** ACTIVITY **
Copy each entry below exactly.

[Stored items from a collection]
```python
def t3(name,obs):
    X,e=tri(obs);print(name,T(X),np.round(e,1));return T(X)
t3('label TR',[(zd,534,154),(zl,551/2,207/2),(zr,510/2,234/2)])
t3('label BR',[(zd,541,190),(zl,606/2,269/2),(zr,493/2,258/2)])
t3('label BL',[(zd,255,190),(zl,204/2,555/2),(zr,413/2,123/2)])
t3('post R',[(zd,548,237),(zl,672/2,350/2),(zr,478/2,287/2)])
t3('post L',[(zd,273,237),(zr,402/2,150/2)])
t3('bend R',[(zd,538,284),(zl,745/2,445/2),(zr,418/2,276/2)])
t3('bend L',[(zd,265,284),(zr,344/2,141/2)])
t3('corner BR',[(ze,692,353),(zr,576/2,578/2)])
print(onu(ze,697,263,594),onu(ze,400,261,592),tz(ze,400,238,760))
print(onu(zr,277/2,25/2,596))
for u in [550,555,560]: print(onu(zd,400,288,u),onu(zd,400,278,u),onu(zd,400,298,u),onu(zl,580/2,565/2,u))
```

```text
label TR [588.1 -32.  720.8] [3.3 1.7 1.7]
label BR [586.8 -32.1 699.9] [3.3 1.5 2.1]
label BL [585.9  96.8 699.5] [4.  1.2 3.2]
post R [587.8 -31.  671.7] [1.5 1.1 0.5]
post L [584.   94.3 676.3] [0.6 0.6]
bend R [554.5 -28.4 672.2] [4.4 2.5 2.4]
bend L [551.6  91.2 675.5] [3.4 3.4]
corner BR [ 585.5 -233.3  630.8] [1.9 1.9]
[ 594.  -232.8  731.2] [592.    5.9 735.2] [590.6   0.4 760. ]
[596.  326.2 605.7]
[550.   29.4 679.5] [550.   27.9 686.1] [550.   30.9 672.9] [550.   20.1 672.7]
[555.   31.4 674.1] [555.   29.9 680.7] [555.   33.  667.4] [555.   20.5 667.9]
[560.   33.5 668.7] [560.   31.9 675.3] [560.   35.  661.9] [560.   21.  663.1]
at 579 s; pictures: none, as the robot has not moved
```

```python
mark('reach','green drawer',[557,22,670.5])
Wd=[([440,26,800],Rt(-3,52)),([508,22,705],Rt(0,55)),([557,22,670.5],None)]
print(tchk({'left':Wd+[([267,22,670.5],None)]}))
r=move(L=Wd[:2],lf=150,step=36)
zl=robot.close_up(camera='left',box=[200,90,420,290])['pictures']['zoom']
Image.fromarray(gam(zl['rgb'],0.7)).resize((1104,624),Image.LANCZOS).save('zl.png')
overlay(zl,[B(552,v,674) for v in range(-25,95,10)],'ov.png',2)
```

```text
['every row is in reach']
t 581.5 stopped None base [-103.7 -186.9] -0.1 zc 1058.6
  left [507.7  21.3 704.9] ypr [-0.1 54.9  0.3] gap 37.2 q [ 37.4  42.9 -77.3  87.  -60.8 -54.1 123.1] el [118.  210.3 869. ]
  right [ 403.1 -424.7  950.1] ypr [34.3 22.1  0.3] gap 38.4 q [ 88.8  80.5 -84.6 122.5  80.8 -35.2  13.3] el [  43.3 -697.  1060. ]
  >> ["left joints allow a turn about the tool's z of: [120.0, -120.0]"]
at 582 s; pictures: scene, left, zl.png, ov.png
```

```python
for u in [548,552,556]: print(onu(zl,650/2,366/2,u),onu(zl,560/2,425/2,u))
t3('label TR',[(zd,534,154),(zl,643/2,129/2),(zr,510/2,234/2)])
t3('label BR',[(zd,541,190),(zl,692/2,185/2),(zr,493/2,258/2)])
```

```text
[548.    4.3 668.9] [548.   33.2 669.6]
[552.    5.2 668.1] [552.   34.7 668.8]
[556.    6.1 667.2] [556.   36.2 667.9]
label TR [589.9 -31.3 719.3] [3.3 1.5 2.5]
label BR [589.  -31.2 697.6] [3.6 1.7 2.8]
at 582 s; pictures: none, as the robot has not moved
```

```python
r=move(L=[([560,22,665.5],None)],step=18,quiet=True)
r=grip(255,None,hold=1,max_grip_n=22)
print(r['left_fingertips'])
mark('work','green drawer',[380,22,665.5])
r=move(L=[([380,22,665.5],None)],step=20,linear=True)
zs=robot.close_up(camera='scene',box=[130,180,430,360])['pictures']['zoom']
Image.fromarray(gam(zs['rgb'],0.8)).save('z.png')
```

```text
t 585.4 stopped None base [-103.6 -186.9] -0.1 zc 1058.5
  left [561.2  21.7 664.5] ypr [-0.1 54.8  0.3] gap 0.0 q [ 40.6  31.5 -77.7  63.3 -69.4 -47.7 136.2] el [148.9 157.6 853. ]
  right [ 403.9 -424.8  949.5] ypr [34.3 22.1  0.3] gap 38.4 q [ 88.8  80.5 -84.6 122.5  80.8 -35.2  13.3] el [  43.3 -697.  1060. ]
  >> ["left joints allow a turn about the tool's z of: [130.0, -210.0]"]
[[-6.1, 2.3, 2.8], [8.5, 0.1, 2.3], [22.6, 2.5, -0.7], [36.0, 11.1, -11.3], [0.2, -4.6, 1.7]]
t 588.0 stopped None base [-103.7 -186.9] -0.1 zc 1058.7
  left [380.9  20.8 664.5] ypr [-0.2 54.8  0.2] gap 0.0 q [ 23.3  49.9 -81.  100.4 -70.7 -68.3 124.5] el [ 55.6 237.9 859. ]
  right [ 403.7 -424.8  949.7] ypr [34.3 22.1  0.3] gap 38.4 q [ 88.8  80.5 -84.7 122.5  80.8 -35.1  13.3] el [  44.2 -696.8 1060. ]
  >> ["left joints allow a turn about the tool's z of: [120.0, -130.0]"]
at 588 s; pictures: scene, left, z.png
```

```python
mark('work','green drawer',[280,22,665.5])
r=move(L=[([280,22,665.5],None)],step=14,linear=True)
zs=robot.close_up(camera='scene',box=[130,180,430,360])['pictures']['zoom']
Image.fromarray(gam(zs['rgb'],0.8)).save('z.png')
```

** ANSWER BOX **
```python
def t3(name,obs):
    X,e=tri(obs);print(name,T(X),np.round(e,1));return T(X)
t3('label TR',[(zd,534,154),(zl,551/2,207/2),(zr,510/2,234/2)])
t3('label BR',[(zd,541,190),(zl,606/2,269/2),(zr,493/2,258/2)])
t3('label BL',[(zd,255,190),(zl,204/2,555/2),(zr,413/2,123/2)])
t3('post R',[(zd,548,237),(zl,672/2,350/2),(zr,478/2,287/2)])
t3('post L',[(zd,273,237),(zr,402/2,150/2)])
t3('bend R',[(zd,538,284),(zl,745/2,445/2),(zr,418/2,276/2)])
t3('bend L',[(zd,265,284),(zr,344/2,141/2)])
t3('corner BR',[(ze,692,353),(zr,576/2,578/2)])
print(onu(ze,697,263,594),onu(ze,400,261,592),tz(ze,400,238,760))
print(onu(zr,277/2,25/2,596))
for u in [550,555,560]: print(onu(zd,400,288,u),onu(zd,400,278,u),onu(zd,400,298,u),onu(zl,580/2,565/2,u))
```

```text
label TR [588.1 -32.  720.8] [3.3 1.7 1.7]
label BR [586.8 -32.1 699.9] [3.3 1.5 2.1]
label BL [585.9  96.8 699.5] [4.  1.2 3.2]
post R [587.8 -31.  671.7] [1.5 1.1 0.5]
post L [584.   94.3 676.3] [0.6 0.6]
bend R [554.5 -28.4 672.2] [4.4 2.5 2.4]
bend L [551.6  91.2 675.5] [3.4 3.4]
corner BR [ 585.5 -233.3  630.8] [1.9 1.9]
[ 594.  -232.8  731.2] [592.    5.9 735.2] [590.6   0.4 760. ]
[596.  326.2 605.7]
[550.   29.4 679.5] [550.   27.9 686.1] [550.   30.9 672.9] [550.   20.1 672.7]
[555.   31.4 674.1] [555.   29.9 680.7] [555.   33.  667.4] [555.   20.5 667.9]
[560.   33.5 668.7] [560.   31.9 675.3] [560.   35.  661.9] [560.   21.  663.1]
at 579 s; pictures: none, as the robot has not moved
```

```python
mark('reach','green drawer',[557,22,670.5])
Wd=[([440,26,800],Rt(-3,52)),([508,22,705],Rt(0,55)),([557,22,670.5],None)]
print(tchk({'left':Wd+[([267,22,670.5],None)]}))
r=move(L=Wd[:2],lf=150,step=36)
zl=robot.close_up(camera='left',box=[200,90,420,290])['pictures']['zoom']
Image.fromarray(gam(zl['rgb'],0.7)).resize((1104,624),Image.LANCZOS).save('zl.png')
overlay(zl,[B(552,v,674) for v in range(-25,95,10)],'ov.png',2)
```

```text
['every row is in reach']
t 581.5 stopped None base [-103.7 -186.9] -0.1 zc 1058.6
  left [507.7  21.3 704.9] ypr [-0.1 54.9  0.3] gap 37.2 q [ 37.4  42.9 -77.3  87.  -60.8 -54.1 123.1] el [118.  210.3 869. ]
  right [ 403.1 -424.7  950.1] ypr [34.3 22.1  0.3] gap 38.4 q [ 88.8  80.5 -84.6 122.5  80.8 -35.2  13.3] el [  43.3 -697.  1060. ]
  >> ["left joints allow a turn about the tool's z of: [120.0, -120.0]"]
at 582 s; pictures: scene, left, zl.png, ov.png
```

```python
for u in [548,552,556]: print(onu(zl,650/2,366/2,u),onu(zl,560/2,425/2,u))
t3('label TR',[(zd,534,154),(zl,643/2,129/2),(zr,510/2,234/2)])
t3('label BR',[(zd,541,190),(zl,692/2,185/2),(zr,493/2,258/2)])
```

```text
[548.    4.3 668.9] [548.   33.2 669.6]
[552.    5.2 668.1] [552.   34.7 668.8]
[556.    6.1 667.2] [556.   36.2 667.9]
label TR [589.9 -31.3 719.3] [3.3 1.5 2.5]
label BR [589.  -31.2 697.6] [3.6 1.7 2.8]
at 582 s; pictures: none, as the robot has not moved
```

```python
r=move(L=[([560,22,665.5],None)],step=18,quiet=True)
r=grip(255,None,hold=1,max_grip_n=22)
print(r['left_fingertips'])
mark('work','green drawer',[380,22,665.5])
r=move(L=[([380,22,665.5],None)],step=20,linear=True)
zs=robot.close_up(camera='scene',box=[130,180,430,360])['pictures']['zoom']
Image.fromarray(gam(zs['rgb'],0.8)).save('z.png')
```

```text
t 585.4 stopped None base [-103.6 -186.9] -0.1 zc 1058.5
  left [561.2  21.7 664.5] ypr [-0.1 54.8  0.3] gap 0.0 q [ 40.6  31.5 -77.7  63.3 -69.4 -47.7 136.2] el [148.9 157.6 853. ]
  right [ 403.9 -424.8  949.5] ypr [34.3 22.1  0.3] gap 38.4 q [ 88.8  80.5 -84.6 122.5  80.8 -35.2  13.3] el [  43.3 -697.  1060. ]
  >> ["left joints allow a turn about the tool's z of: [130.0, -210.0]"]
[[-6.1, 2.3, 2.8], [8.5, 0.1, 2.3], [22.6, 2.5, -0.7], [36.0, 11.1, -11.3], [0.2, -4.6, 1.7]]
t 588.0 stopped None base [-103.7 -186.9] -0.1 zc 1058.7
  left [380.9  20.8 664.5] ypr [-0.2 54.8  0.2] gap 0.0 q [ 23.3  49.9 -81.  100.4 -70.7 -68.3 124.5] el [ 55.6 237.9 859. ]
  right [ 403.7 -424.8  949.7] ypr [34.3 22.1  0.3] gap 38.4 q [ 88.8  80.5 -84.7 122.5  80.8 -35.1  13.3] el [  44.2 -696.8 1060. ]
  >> ["left joints allow a turn about the tool's z of: [120.0, -130.0]"]
at 588 s; pictures: scene, left, z.png
```

```python
mark('work','green drawer',[280,22,665.5])
r=move(L=[([280,22,665.5],None)],step=14,linear=True)
zs=robot.close_up(camera='scene',box=[130,180,430,360])['pictures']['zoom']
Image.fromarray(gam(zs['rgb'],0.8)).save('z.png')
```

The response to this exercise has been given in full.